Eliyahu Hanavi did not die, but ascended to Heaven alive in a Chariot of Fire. He perfected himself to such a degree that he was permitted to become a dual-citizen of Heaven and earth. His body remained as a garment he could don whenever he needed to return to Our World.
Stories in the Gemara involve him dressing up in disguise as an old man, fiery bear, ugly traveler, and doing everything from learning b’chavrusa with Sages, and taking mere mortals on visits to Gan Eden, to stepping in as a healer, rescuer, and advocate for us in the most precarious of situations. His memory accompanies our Havdalah, and he’s an honored guest at our brissim.
But where is he now? While I cannot offer a GPS location, I truly feel he is here, at least in spirit. Once we realize that nothing’s a random occurrence, we see Hashem is constantly putting helpers in our path in the right places at the right times. That is, until the real Eliyahu Hanavi returns. Rashi, in parshas Bechukosai, comments on “V’zacharti es brisi Yaakov” that there are five times in the Torah that Yaakov’s name is written with a vav, which parallel the five times that Eliyahu’s name is written without a vav. Rashi explains that Yaakov “took” a letter from Eliyahu’s name, holding it as collateral until Eliyahu brings the news of the final Geulah to Yaakov’s descendants.

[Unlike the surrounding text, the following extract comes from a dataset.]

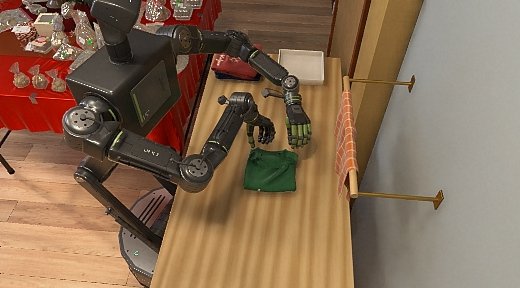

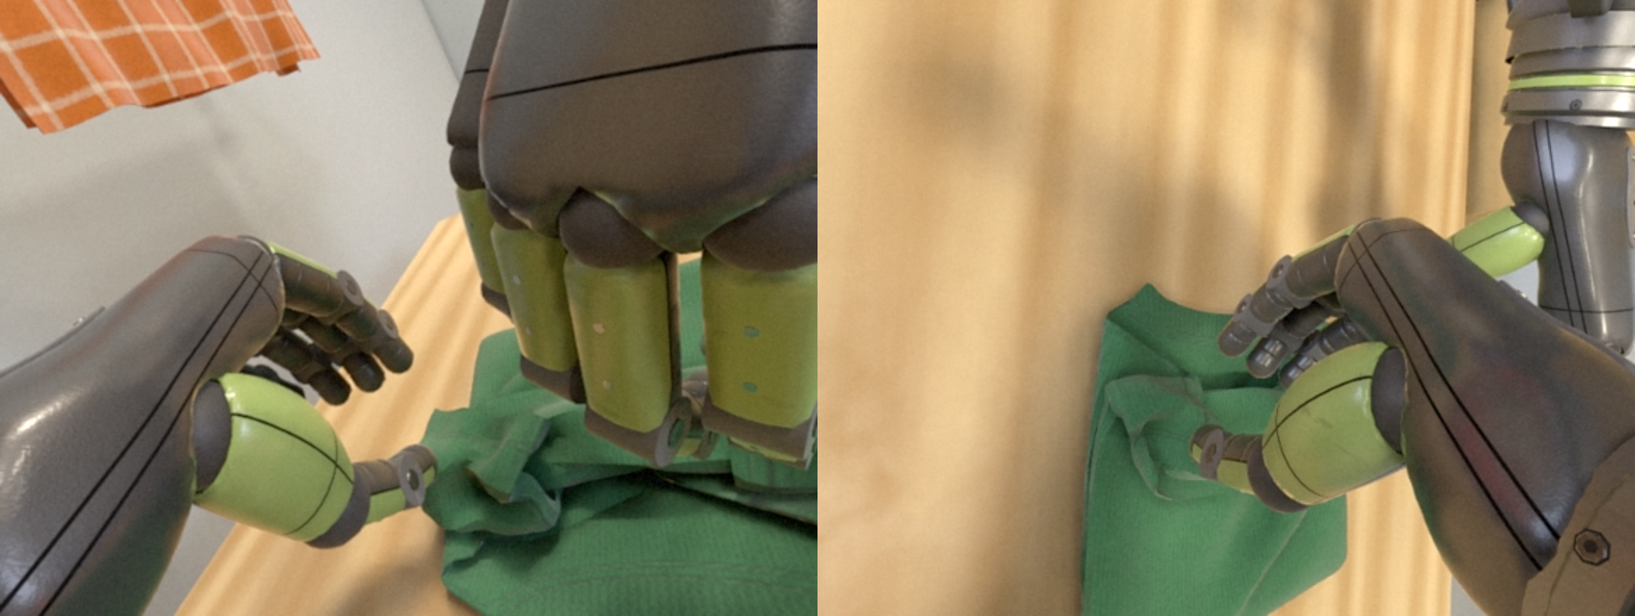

If we look around, we’ll notice that we have “Eliyahus” in our own lives. It’s the stranger who offers up a wise one-liner in a difficult moment that gives us perspective. It’s the person who helps you when you’re buckling under the weight of a giant flat of water bottles you’re trying to load into your car trunk. It’s in the guy who has his take-out canceled right as he drives up to the restaurant, wondering why he schlepped all the way there for nothing, and then rushes into a crisis to help save your son’s skin.
And when we ourselves choose to don the role of a baal chesed and step up in another’s moment of need, perhaps we’ll remind Eliyahu that we’re waiting for him to come claim that missing vav.

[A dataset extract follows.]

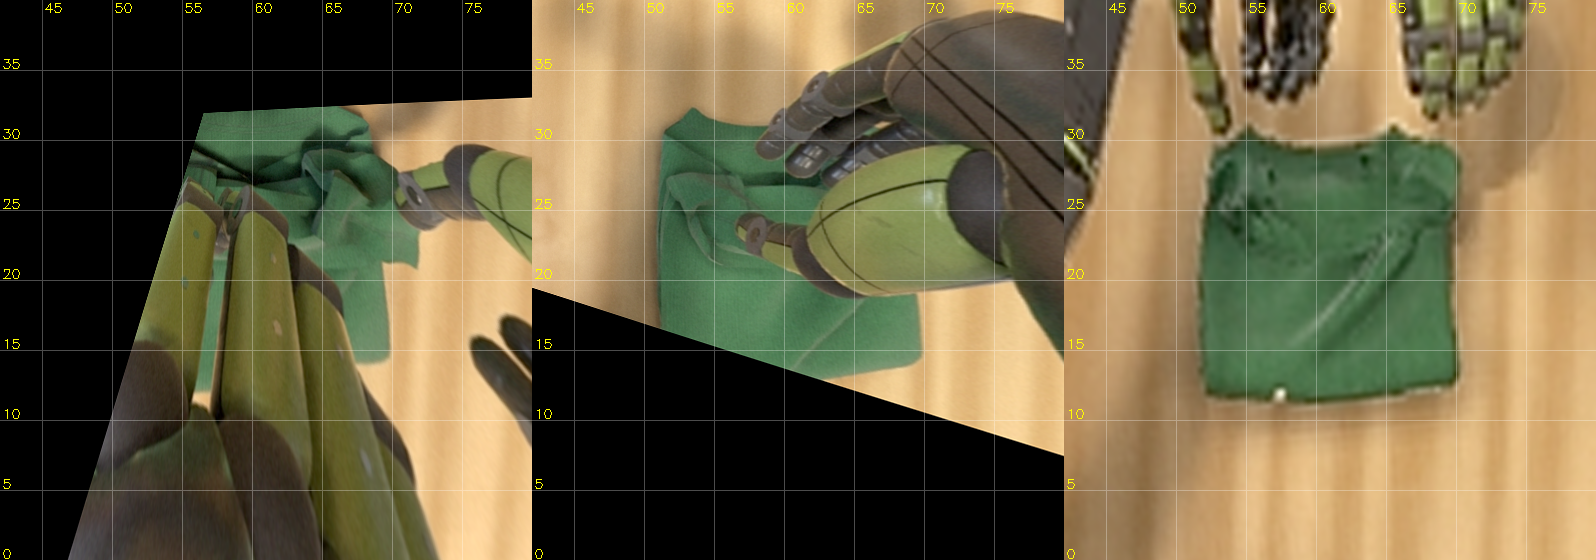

As the pandemic rages, I’m still stuck at home. But there are malachim at my doorstep: the neighbor who drops school lunches on my front stoop, the friend who offers toys she doesn’t need anymore, the mother of the latest quarantine bar-mitzvah boy in my son’s class who dropped off T-shirts and mini-seudah meals to each classmate. “Why should all these boys miss out? It’s not only my son missing his bar mitzvah, it’s all the boys missing their friend’s celebration,” she explains.
I’m in awe every time I open the door and see another delivery of love, friendship, connection. We are lonely, but in a nation of Eliyahus, we are not alone.
And so, when you see your Eliyahu-suspect in line at the aquarium, what does it all mean? No need for a double take; it’s all part of an eternal story line, each scene bringing us closer to the glorious ending, to Eliyahu’s final mission: bringing us all home.